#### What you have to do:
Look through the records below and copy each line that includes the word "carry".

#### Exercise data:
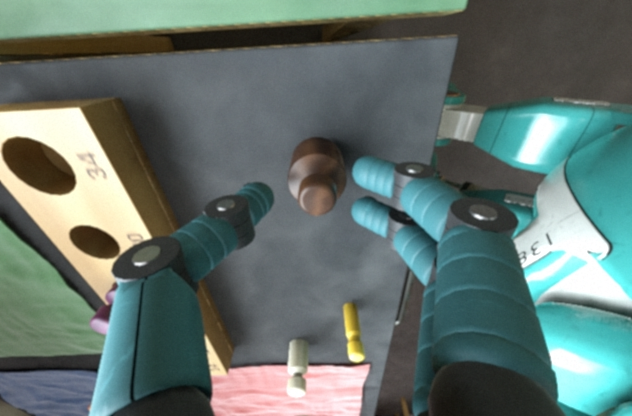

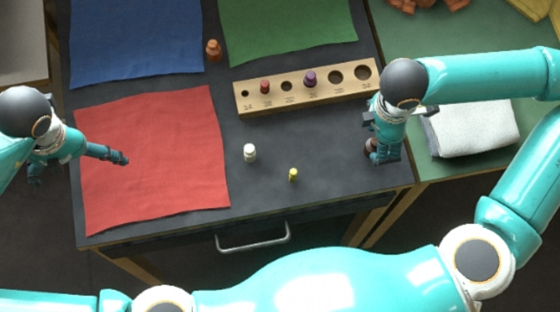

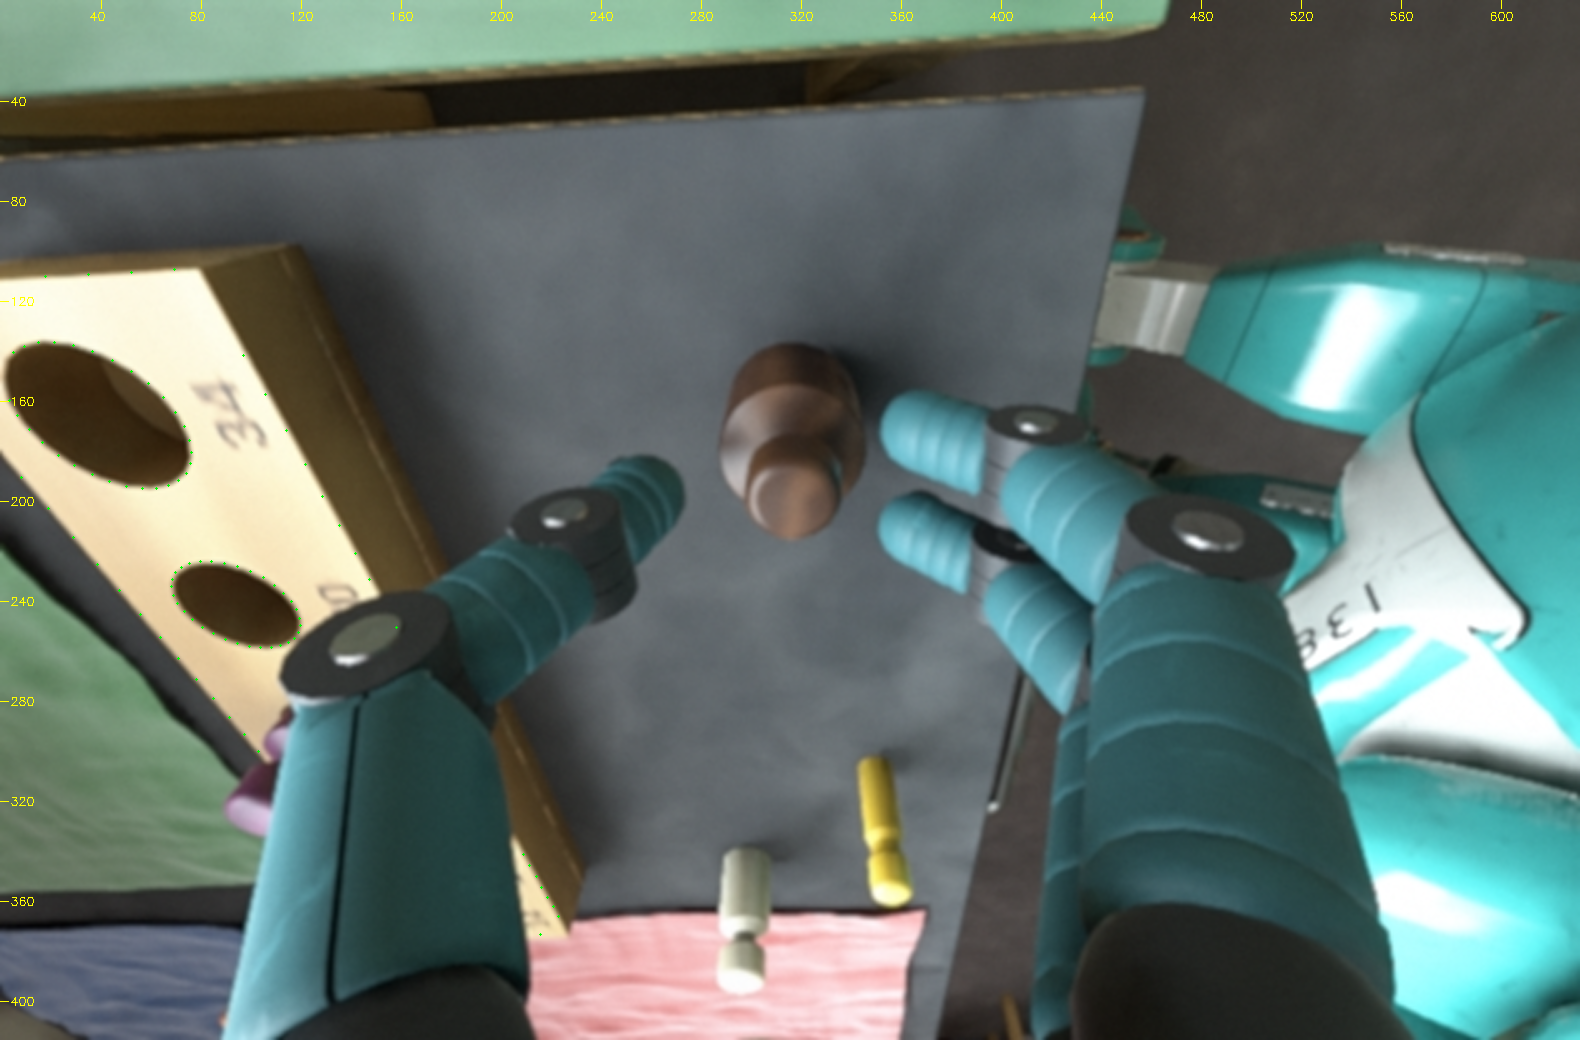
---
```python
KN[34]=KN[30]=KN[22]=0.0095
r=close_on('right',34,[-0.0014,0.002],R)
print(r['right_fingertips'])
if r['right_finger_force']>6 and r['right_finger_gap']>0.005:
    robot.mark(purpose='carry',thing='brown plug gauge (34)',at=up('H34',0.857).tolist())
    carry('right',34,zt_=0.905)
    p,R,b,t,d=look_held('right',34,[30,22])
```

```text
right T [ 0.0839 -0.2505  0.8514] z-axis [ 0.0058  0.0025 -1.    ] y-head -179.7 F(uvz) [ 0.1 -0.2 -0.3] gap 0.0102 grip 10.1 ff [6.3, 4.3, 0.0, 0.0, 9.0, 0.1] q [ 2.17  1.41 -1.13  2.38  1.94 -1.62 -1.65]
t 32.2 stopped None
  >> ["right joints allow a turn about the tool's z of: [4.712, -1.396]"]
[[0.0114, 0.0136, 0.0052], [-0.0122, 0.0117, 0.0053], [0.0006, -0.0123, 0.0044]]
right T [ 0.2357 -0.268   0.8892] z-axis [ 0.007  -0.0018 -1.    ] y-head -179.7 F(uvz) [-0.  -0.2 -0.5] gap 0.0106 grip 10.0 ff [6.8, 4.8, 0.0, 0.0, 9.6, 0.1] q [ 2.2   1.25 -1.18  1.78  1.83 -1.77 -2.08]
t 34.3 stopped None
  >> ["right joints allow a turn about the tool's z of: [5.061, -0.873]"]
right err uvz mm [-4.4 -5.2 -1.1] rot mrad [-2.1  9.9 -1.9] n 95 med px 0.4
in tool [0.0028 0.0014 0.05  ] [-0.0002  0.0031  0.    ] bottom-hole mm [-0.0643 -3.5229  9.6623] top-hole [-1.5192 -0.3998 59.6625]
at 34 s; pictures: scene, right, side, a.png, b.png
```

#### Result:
    robot.mark(purpose='carry',thing='brown plug gauge (34)',at=up('H34',0.857).tolist())
    carry('right',34,zt_=0.905)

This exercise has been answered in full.